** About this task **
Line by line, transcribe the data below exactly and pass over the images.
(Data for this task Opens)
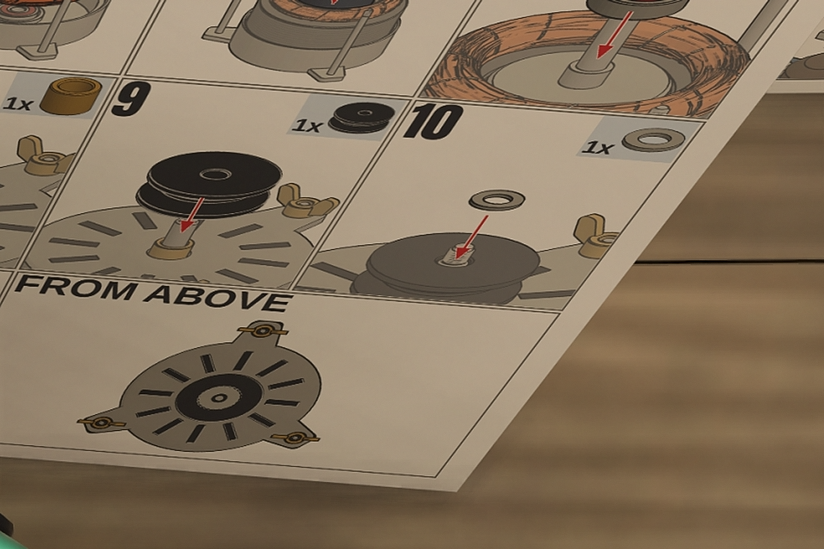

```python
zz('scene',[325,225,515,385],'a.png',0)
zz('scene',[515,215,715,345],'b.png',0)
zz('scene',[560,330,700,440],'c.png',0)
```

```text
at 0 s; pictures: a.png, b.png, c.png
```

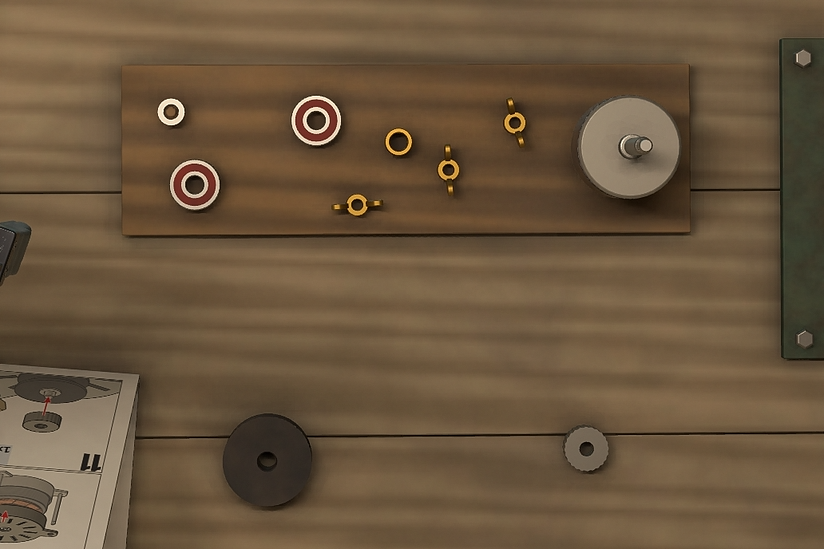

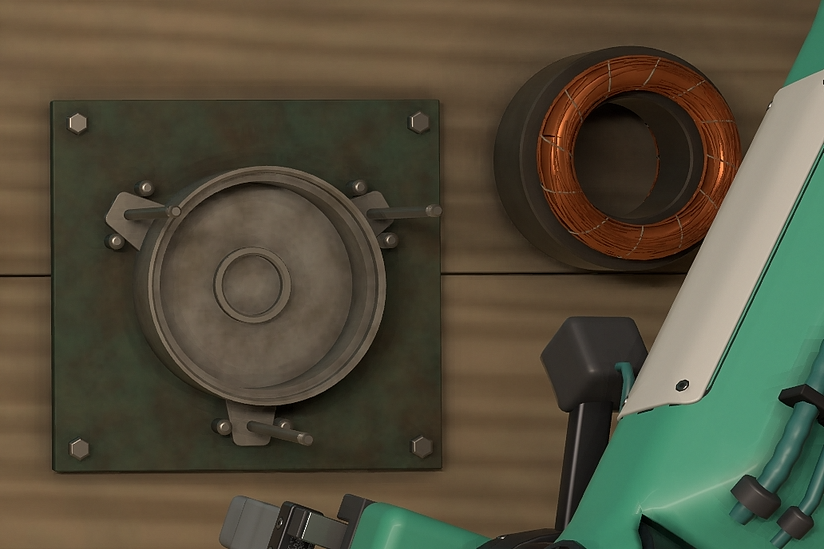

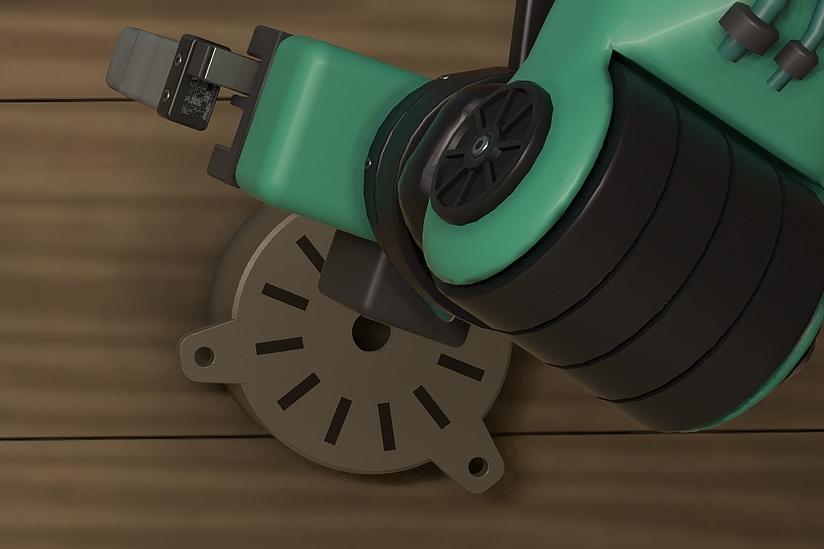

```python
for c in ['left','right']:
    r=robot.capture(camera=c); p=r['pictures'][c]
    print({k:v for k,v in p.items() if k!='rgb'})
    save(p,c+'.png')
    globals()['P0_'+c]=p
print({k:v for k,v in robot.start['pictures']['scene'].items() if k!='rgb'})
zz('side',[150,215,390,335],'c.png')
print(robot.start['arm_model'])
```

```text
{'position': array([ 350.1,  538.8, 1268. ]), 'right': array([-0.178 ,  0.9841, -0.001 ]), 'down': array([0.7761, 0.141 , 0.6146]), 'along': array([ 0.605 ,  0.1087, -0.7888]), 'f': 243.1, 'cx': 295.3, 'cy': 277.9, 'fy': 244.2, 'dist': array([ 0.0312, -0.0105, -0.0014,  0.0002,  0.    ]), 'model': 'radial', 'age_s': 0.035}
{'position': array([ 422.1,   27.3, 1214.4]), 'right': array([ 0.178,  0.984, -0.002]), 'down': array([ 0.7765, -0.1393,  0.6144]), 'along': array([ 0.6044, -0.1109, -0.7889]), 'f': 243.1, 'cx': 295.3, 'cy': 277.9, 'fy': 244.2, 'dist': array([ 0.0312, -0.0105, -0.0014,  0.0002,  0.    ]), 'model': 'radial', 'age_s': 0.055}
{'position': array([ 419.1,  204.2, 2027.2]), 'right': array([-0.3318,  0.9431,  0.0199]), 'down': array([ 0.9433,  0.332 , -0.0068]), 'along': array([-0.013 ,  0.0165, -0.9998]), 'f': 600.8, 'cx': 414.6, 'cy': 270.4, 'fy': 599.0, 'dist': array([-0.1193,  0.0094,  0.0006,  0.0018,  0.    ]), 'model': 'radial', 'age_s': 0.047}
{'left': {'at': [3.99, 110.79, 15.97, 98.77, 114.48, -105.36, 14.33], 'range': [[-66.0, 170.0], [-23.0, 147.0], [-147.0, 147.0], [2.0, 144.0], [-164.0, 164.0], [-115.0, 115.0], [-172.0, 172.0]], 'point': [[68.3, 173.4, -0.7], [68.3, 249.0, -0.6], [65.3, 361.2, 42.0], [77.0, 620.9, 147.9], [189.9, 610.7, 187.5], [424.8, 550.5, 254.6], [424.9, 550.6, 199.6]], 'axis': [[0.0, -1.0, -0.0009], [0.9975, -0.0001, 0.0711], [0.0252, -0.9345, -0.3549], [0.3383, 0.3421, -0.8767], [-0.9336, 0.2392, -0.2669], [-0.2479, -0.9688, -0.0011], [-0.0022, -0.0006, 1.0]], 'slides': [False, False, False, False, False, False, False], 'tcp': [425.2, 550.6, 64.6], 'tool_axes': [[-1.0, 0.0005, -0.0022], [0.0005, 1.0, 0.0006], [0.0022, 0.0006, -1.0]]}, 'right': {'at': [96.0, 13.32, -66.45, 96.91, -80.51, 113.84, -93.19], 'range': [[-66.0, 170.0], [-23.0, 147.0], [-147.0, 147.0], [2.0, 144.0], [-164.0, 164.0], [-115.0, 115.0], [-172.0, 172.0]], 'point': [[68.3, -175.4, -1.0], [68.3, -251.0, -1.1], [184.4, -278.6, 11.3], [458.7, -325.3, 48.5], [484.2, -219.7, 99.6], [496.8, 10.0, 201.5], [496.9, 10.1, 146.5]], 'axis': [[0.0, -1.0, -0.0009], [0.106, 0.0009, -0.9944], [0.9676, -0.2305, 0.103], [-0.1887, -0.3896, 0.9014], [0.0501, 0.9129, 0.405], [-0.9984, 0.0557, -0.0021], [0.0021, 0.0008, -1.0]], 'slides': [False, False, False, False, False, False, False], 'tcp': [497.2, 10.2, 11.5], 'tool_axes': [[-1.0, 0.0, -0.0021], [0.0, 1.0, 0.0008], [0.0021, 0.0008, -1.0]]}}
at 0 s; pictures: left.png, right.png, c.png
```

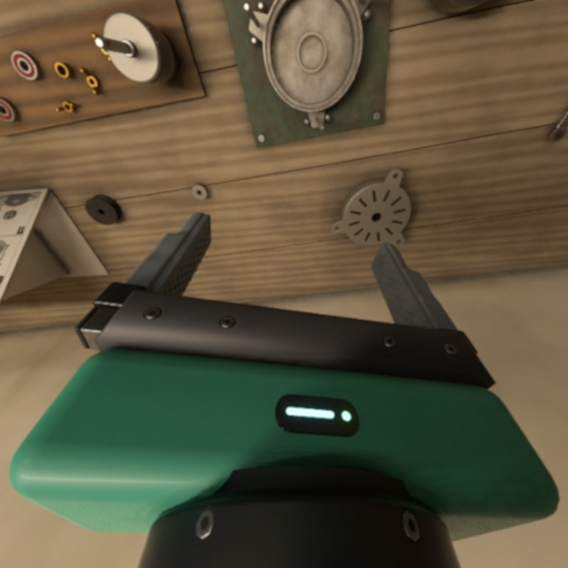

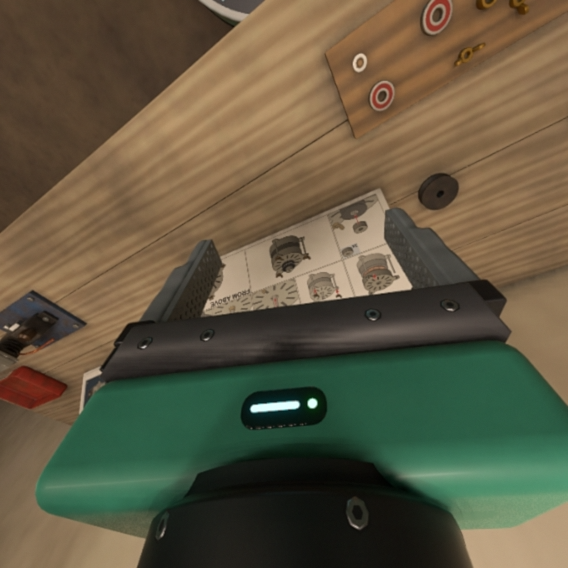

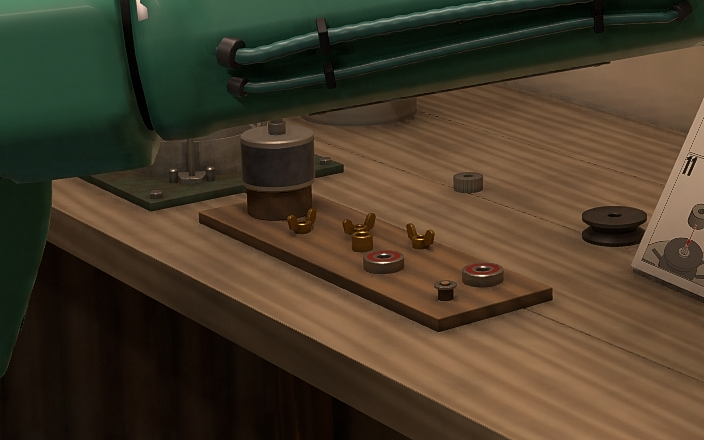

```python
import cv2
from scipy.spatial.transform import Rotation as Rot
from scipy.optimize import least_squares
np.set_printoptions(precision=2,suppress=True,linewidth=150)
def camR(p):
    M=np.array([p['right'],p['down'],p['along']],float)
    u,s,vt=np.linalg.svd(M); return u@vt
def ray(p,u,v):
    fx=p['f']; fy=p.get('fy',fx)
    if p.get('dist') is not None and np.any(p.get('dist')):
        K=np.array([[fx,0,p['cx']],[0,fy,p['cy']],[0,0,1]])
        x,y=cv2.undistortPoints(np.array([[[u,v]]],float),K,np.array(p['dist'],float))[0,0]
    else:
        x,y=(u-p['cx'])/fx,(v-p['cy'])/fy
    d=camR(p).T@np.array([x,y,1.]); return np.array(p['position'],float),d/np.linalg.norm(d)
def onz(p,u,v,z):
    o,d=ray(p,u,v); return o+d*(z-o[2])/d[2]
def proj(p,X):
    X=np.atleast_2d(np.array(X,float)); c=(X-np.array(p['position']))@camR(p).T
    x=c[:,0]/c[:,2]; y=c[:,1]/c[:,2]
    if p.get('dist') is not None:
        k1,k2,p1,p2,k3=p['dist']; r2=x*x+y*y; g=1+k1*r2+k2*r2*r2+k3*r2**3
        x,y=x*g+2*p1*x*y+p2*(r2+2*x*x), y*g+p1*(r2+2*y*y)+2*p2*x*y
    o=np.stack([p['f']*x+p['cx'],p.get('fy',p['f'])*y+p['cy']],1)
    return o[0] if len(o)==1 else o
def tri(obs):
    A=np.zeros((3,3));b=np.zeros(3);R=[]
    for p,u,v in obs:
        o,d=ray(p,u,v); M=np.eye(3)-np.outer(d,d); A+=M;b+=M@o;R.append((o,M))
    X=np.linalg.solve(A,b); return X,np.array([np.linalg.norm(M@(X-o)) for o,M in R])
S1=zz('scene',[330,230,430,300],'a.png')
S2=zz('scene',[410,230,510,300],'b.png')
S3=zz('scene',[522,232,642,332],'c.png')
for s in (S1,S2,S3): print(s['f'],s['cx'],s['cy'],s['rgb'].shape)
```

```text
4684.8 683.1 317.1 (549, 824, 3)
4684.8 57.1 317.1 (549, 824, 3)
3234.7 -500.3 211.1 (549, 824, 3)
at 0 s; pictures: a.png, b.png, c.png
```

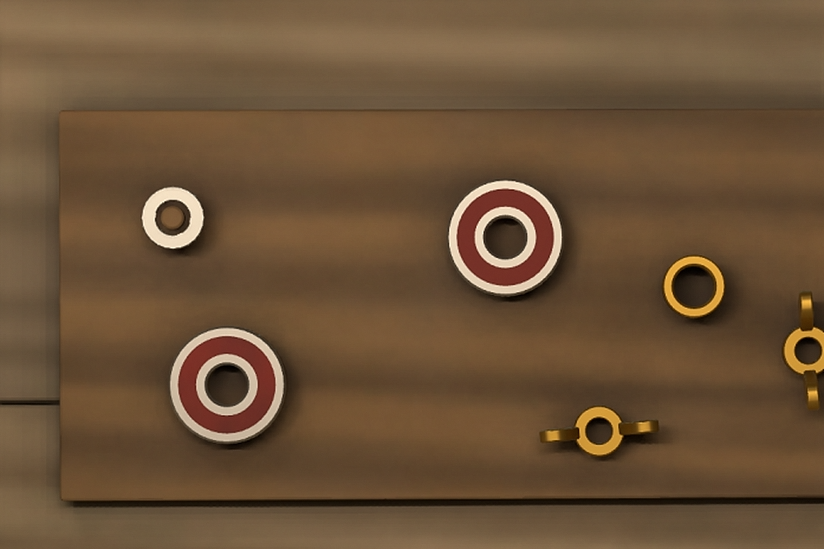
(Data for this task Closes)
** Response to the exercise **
```python
zz('scene',[325,225,515,385],'a.png',0)
zz('scene',[515,215,715,345],'b.png',0)
zz('scene',[560,330,700,440],'c.png',0)
```

```text
at 0 s; pictures: a.png, b.png, c.png
```




```python
for c in ['left','right']:
    r=robot.capture(camera=c); p=r['pictures'][c]
    print({k:v for k,v in p.items() if k!='rgb'})
    save(p,c+'.png')
    globals()['P0_'+c]=p
print({k:v for k,v in robot.start['pictures']['scene'].items() if k!='rgb'})
zz('side',[150,215,390,335],'c.png')
print(robot.start['arm_model'])
```

```text
{'position': array([ 350.1,  538.8, 1268. ]), 'right': array([-0.178 ,  0.9841, -0.001 ]), 'down': array([0.7761, 0.141 , 0.6146]), 'along': array([ 0.605 ,  0.1087, -0.7888]), 'f': 243.1, 'cx': 295.3, 'cy': 277.9, 'fy': 244.2, 'dist': array([ 0.0312, -0.0105, -0.0014,  0.0002,  0.    ]), 'model': 'radial', 'age_s': 0.035}
{'position': array([ 422.1,   27.3, 1214.4]), 'right': array([ 0.178,  0.984, -0.002]), 'down': array([ 0.7765, -0.1393,  0.6144]), 'along': array([ 0.6044, -0.1109, -0.7889]), 'f': 243.1, 'cx': 295.3, 'cy': 277.9, 'fy': 244.2, 'dist': array([ 0.0312, -0.0105, -0.0014,  0.0002,  0.    ]), 'model': 'radial', 'age_s': 0.055}
{'position': array([ 419.1,  204.2, 2027.2]), 'right': array([-0.3318,  0.9431,  0.0199]), 'down': array([ 0.9433,  0.332 , -0.0068]), 'along': array([-0.013 ,  0.0165, -0.9998]), 'f': 600.8, 'cx': 414.6, 'cy': 270.4, 'fy': 599.0, 'dist': array([-0.1193,  0.0094,  0.0006,  0.0018,  0.    ]), 'model': 'radial', 'age_s': 0.047}
{'left': {'at': [3.99, 110.79, 15.97, 98.77, 114.48, -105.36, 14.33], 'range': [[-66.0, 170.0], [-23.0, 147.0], [-147.0, 147.0], [2.0, 144.0], [-164.0, 164.0], [-115.0, 115.0], [-172.0, 172.0]], 'point': [[68.3, 173.4, -0.7], [68.3, 249.0, -0.6], [65.3, 361.2, 42.0], [77.0, 620.9, 147.9], [189.9, 610.7, 187.5], [424.8, 550.5, 254.6], [424.9, 550.6, 199.6]], 'axis': [[0.0, -1.0, -0.0009], [0.9975, -0.0001, 0.0711], [0.0252, -0.9345, -0.3549], [0.3383, 0.3421, -0.8767], [-0.9336, 0.2392, -0.2669], [-0.2479, -0.9688, -0.0011], [-0.0022, -0.0006, 1.0]], 'slides': [False, False, False, False, False, False, False], 'tcp': [425.2, 550.6, 64.6], 'tool_axes': [[-1.0, 0.0005, -0.0022], [0.0005, 1.0, 0.0006], [0.0022, 0.0006, -1.0]]}, 'right': {'at': [96.0, 13.32, -66.45, 96.91, -80.51, 113.84, -93.19], 'range': [[-66.0, 170.0], [-23.0, 147.0], [-147.0, 147.0], [2.0, 144.0], [-164.0, 164.0], [-115.0, 115.0], [-172.0, 172.0]], 'point': [[68.3, -175.4, -1.0], [68.3, -251.0, -1.1], [184.4, -278.6, 11.3], [458.7, -325.3, 48.5], [484.2, -219.7, 99.6], [496.8, 10.0, 201.5], [496.9, 10.1, 146.5]], 'axis': [[0.0, -1.0, -0.0009], [0.106, 0.0009, -0.9944], [0.9676, -0.2305, 0.103], [-0.1887, -0.3896, 0.9014], [0.0501, 0.9129, 0.405], [-0.9984, 0.0557, -0.0021], [0.0021, 0.0008, -1.0]], 'slides': [False, False, False, False, False, False, False], 'tcp': [497.2, 10.2, 11.5], 'tool_axes': [[-1.0, 0.0, -0.0021], [0.0, 1.0, 0.0008], [0.0021, 0.0008, -1.0]]}}
at 0 s; pictures: left.png, right.png, c.png
```




```python
import cv2
from scipy.spatial.transform import Rotation as Rot
from scipy.optimize import least_squares
np.set_printoptions(precision=2,suppress=True,linewidth=150)
def camR(p):
    M=np.array([p['right'],p['down'],p['along']],float)
    u,s,vt=np.linalg.svd(M); return u@vt
def ray(p,u,v):
    fx=p['f']; fy=p.get('fy',fx)
    if p.get('dist') is not None and np.any(p.get('dist')):
        K=np.array([[fx,0,p['cx']],[0,fy,p['cy']],[0,0,1]])
        x,y=cv2.undistortPoints(np.array([[[u,v]]],float),K,np.array(p['dist'],float))[0,0]
    else:
        x,y=(u-p['cx'])/fx,(v-p['cy'])/fy
    d=camR(p).T@np.array([x,y,1.]); return np.array(p['position'],float),d/np.linalg.norm(d)
def onz(p,u,v,z):
    o,d=ray(p,u,v); return o+d*(z-o[2])/d[2]
def proj(p,X):
    X=np.atleast_2d(np.array(X,float)); c=(X-np.array(p['position']))@camR(p).T
    x=c[:,0]/c[:,2]; y=c[:,1]/c[:,2]
    if p.get('dist') is not None:
        k1,k2,p1,p2,k3=p['dist']; r2=x*x+y*y; g=1+k1*r2+k2*r2*r2+k3*r2**3
        x,y=x*g+2*p1*x*y+p2*(r2+2*x*x), y*g+p1*(r2+2*y*y)+2*p2*x*y
    o=np.stack([p['f']*x+p['cx'],p.get('fy',p['f'])*y+p['cy']],1)
    return o[0] if len(o)==1 else o
def tri(obs):
    A=np.zeros((3,3));b=np.zeros(3);R=[]
    for p,u,v in obs:
        o,d=ray(p,u,v); M=np.eye(3)-np.outer(d,d); A+=M;b+=M@o;R.append((o,M))
    X=np.linalg.solve(A,b); return X,np.array([np.linalg.norm(M@(X-o)) for o,M in R])
S1=zz('scene',[330,230,430,300],'a.png')
S2=zz('scene',[410,230,510,300],'b.png')
S3=zz('scene',[522,232,642,332],'c.png')
for s in (S1,S2,S3): print(s['f'],s['cx'],s['cy'],s['rgb'].shape)
```

```text
4684.8 683.1 317.1 (549, 824, 3)
4684.8 57.1 317.1 (549, 824, 3)
3234.7 -500.3 211.1 (549, 824, 3)
at 0 s; pictures: a.png, b.png, c.png
```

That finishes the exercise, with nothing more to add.